At the risk of taking anime too seriously, a part of the reason my fandom has endured for as many years as it has is the idea of “stickiness”. And yes, feel free to leave your perverted jokes in the comments (jerks.)
I had a schoolmate who explained to me once how he thought about “good” movies: there were movies which were well made, had high budgets, excellent cinematography and which were all-around entertaining and pleasing to watch. When you ask most people what they think a “good” movie is, they’ll often give you examples from this type. However, he explained, there was also a second type: these were the movies that you couldn’t live without. Movies that, after watching them, changed the way your viewed the world. American Beauty’s iconic plastic bag scene is an example of this. What does the plastic bag hold that, for example, District Nine doesn’t? Stickiness. Even if it’s just in the immediate afterglow of watching the movie, suddenly every leaf moving in the wind becomes beautiful to the point of pain. Moreover, the beauty is in the execution of this scene: it hits you, without warning. We’re completely unprepared for it, and are figuratively knocked backwards by it. When something is sticky, you don’t just see or hear it, somehow, you experience it.
Admittedly, I came to Macross Plus rather late in my anime career (only last year) – but undoubtedly it was sticky. The first scenes are nothing short of enchanting, but what ultimately stays with you is the entirely human story: the characters have all given up childhood dreams of some sort – only to realize, in their hollow adult lives, how deep a part of them those dreams were. The resonance – and the extreme sorrow – of this situation is one any adult realizes, eventually: that the true promise of adulthood isn’t the realization of dreams, but the gradual shedding of them, until all that’s left is routine and draining. This is the part of Macross Plus that sticks with us. The reminder of sorrow, and what we’ve lost.
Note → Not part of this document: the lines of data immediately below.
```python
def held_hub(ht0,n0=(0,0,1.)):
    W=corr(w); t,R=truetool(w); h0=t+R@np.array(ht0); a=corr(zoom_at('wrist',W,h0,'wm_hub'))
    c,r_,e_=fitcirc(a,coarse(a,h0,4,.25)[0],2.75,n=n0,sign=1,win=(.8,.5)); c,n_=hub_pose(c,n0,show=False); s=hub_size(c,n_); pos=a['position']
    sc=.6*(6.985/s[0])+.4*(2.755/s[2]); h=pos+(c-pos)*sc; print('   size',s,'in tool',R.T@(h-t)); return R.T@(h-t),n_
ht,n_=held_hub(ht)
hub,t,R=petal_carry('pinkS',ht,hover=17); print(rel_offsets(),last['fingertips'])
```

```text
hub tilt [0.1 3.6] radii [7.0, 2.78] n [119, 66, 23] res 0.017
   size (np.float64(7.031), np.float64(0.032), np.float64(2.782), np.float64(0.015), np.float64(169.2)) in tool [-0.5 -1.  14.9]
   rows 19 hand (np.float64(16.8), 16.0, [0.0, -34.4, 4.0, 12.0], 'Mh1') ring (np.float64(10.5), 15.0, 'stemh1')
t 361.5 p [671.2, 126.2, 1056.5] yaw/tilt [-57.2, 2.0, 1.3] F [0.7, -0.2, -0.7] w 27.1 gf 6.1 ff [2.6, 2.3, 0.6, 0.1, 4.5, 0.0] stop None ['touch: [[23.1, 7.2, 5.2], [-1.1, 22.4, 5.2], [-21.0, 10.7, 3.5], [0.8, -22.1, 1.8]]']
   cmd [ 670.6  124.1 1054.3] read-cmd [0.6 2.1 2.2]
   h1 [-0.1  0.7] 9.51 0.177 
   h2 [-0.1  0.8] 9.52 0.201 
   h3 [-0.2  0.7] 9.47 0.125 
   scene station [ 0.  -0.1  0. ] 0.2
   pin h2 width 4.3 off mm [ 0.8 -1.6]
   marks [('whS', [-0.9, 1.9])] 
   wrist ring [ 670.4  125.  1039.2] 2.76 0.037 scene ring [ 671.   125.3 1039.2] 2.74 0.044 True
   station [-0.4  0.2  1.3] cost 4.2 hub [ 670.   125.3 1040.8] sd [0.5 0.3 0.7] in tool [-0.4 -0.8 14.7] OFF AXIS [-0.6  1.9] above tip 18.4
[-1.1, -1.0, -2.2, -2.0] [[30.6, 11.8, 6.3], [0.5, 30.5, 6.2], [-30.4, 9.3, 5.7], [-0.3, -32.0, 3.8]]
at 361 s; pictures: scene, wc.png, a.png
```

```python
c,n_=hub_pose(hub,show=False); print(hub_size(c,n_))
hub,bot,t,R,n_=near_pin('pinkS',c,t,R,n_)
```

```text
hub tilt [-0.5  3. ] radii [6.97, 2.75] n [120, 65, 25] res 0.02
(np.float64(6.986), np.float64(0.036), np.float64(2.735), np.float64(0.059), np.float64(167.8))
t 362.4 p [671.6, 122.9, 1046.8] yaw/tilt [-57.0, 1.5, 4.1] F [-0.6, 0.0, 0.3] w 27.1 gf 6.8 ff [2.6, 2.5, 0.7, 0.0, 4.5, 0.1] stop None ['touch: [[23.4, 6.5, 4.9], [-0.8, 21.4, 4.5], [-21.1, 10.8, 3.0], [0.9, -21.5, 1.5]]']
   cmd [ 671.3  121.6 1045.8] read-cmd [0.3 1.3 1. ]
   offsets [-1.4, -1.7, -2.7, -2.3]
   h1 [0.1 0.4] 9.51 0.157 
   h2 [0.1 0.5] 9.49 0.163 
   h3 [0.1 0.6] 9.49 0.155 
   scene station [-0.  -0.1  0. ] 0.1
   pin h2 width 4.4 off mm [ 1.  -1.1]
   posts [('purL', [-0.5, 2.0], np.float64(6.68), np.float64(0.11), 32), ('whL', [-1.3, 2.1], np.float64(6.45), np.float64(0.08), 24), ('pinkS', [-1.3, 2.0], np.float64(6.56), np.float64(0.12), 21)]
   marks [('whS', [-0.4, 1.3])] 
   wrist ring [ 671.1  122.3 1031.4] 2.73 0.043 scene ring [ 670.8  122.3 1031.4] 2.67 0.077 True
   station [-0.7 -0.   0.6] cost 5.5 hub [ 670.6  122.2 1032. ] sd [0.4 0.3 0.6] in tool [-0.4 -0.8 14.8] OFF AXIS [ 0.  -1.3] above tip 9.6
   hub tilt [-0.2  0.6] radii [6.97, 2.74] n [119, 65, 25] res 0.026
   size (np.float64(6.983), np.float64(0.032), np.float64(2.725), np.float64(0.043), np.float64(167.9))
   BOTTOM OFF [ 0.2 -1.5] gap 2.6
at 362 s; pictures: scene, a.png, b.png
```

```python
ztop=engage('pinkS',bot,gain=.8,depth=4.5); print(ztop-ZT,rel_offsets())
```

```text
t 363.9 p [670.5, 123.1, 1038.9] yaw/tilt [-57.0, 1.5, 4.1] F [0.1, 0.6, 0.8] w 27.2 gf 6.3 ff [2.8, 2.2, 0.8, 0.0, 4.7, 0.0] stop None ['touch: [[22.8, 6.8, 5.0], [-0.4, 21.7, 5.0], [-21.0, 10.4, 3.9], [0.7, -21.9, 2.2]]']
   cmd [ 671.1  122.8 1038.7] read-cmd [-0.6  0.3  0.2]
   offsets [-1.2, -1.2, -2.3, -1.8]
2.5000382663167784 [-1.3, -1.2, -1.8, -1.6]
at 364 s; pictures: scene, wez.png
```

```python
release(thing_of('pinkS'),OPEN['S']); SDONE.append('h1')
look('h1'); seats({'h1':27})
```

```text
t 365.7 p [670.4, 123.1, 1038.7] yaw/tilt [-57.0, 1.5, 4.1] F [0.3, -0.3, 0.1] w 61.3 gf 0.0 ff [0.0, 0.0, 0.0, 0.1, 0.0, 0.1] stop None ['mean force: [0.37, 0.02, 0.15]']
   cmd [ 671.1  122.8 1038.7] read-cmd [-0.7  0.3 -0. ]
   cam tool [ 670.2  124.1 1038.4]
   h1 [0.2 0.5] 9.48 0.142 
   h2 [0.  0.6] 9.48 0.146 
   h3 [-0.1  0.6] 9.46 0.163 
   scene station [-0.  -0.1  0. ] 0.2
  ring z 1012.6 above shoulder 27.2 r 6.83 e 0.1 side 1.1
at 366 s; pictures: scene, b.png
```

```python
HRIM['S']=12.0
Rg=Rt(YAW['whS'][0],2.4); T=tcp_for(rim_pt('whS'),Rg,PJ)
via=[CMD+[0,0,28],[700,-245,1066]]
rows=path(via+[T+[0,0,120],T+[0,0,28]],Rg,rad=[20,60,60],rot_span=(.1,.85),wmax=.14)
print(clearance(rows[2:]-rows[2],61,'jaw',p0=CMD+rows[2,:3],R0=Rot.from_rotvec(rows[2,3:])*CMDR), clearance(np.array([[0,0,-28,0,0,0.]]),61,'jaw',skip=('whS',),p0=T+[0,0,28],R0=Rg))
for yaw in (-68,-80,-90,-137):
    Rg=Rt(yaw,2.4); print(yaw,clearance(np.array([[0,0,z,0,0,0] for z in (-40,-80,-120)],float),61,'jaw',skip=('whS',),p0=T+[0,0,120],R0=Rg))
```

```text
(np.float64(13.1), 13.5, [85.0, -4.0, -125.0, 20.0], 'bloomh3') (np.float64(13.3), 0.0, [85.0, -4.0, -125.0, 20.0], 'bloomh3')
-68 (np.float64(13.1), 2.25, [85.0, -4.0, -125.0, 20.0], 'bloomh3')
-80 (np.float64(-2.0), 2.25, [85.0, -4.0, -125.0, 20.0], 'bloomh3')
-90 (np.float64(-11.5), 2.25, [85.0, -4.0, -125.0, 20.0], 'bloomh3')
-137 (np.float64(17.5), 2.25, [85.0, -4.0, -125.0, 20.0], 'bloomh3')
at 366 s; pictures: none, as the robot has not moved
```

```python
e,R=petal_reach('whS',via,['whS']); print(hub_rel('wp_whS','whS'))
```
And, as we hear the haunting opening, see the icons the OVA presents us, we’re transported back to those emotions, and to the times in our own lives where we’ve felt similar.
When you think on it, the ability for a static media – moving images – to grip you so deeply that a mere few notes in a song, or a simple image evokes so much is amazing. You have no part in this experience other than to be the conduit of emotions – no control. This is why anime like Macross Plus are important – and why the idea of “stickiness” is a something all creators strive for.